The best choice is Friends Patterns (http://friendspatterns.net) for a range of Plain garments. They have patterns for broadfall trousers, fly front pants, a vest, a Hutterite cap (usually worn by boys), a placket shirt, a more traditional “coat” shirt (like a dress shirt), a Wamus dress jacket, a Mutze frock coat and work clothes like overalls, coveralls, and a farm jacket. This covers just about every need a Plain man should have. They also have boys’ sizes. My experience is that their patterns are high quality and meant to hold up for years. If your man doesn’t change sizes much, you may be set for life.

Candle on the Hill (http://www.candleonthehill.net/store/catalog) carries boys’ patterns for simple, modest clothing. They have a few Friend’s Patterns in stock.

Folkwear Patterns(http://folkwear.com)  has a a number of men’s styles that might be adaptable to Plain life: The Drover’s Coat 9137; various ethnic shirts (212 frontier shirts, 102 cheesemaker’s smock, 116 Shirts of Russia and Ukraine, 221 English smock, 148 Black Forest Smock, 202 Victorian shirt, 204 boatman’s shirt) and a “vintage vest” pattern, 222. Some big fabric stores carry Folkwear patterns, but I would expect to have to mail order them.

For those who don’t want to mail order patterns, although I believe the Friend’s patterns are worth the effort, there are some commercial patterns that can be adapted. Butterick has two costume patterns that might be adapted for shirts and jackets, 4486, which is a laced placket shirt – the lacing could be removed and buttons used; and 3072, a pattern I have used to make a Swedish men’s costume. It has a placket shirt, a vest and a frock coat of Colonial style, along with knee pants. Please note that most men’s costume patterns have pull-on, elastic waist pants – meant for an evening of dress-up, not all day use. You will either have to add a fly front or have a very disgruntled man on your hands. I’d just give the costume pants a bye, or use them for pajama pants. (Even then, men want a fly front.)

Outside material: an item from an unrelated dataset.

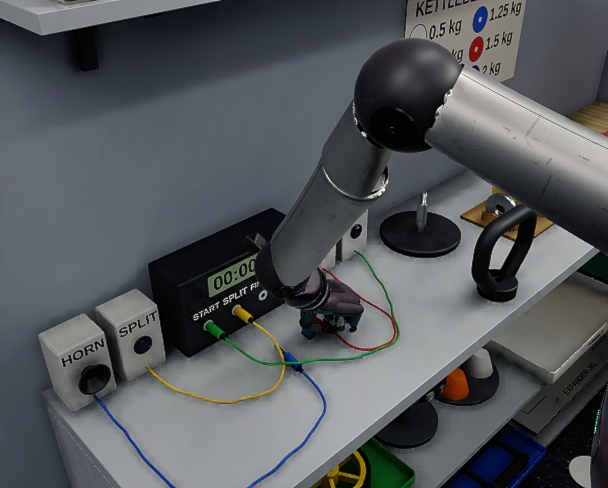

McCall’s has some patterns that might be useful. There’s a simple buttoned vest pattern (8285, for men and women.) Under costumes, there is a pirate’s costume that includes a laced placket shirt and a very simple vest. Again, forget the trousers. But for a more formal but Plain suit that would not require a tie, I like the look of the Civil War uniform, 4745. There is a single-breasted tunic jacket and button fly trousers that are more than basic costume pieces. Made in black or dark grey, with plain buttons, it would be nice for a wedding or Sunday, without looking costumey or like a uniform.

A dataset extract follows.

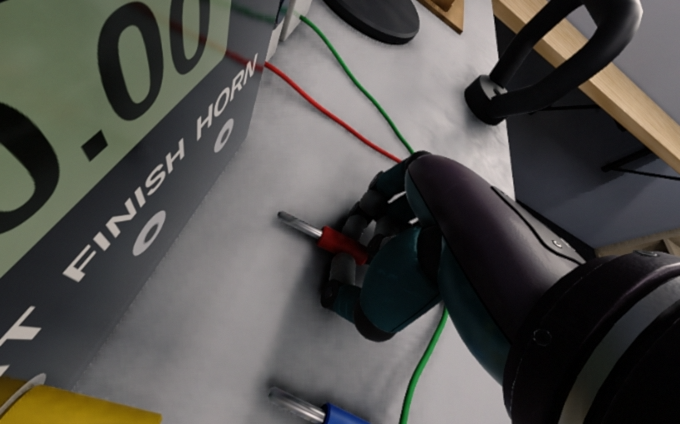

Simplicity  has some useful men’s and boys’ patterns. Pattern 2741 is a simple shirt and vest, also sized for women. For the rugged fella, there’s a husky/big and tall pattern for men and boys for shirts and vests (4975). If you are inclined to make trousers, Simplicity has 4760, shirts and pants for men and boys. One (7030) includes a shirt, vest and suspenders (braces) sized for men and boys. In costumes, Simplicity has a men’s caped coat (2517) which may not look so Plain, but is very practical – the cape sheds water and keeps the coat from getting soaked. Make it in wool. I like the looks of 2895, a Western style pattern, to make a frock coat, shirt and vest in men’s sizes. If a man wanted a more medieval or peasant type shirt for comfort, there’s 3519, which has dropped shoulders and a placket front.

Men’s clothing may take a little longer to make because of all the fitting, but it is worth the effort, considering that men wear their clothes for years. My grandmother made pants, shirts and suits for men all her life; my grandfather and uncle were quite well-dressed! And I wonder if some of their Pendleton wool shirts, made by Nana, are still being worn!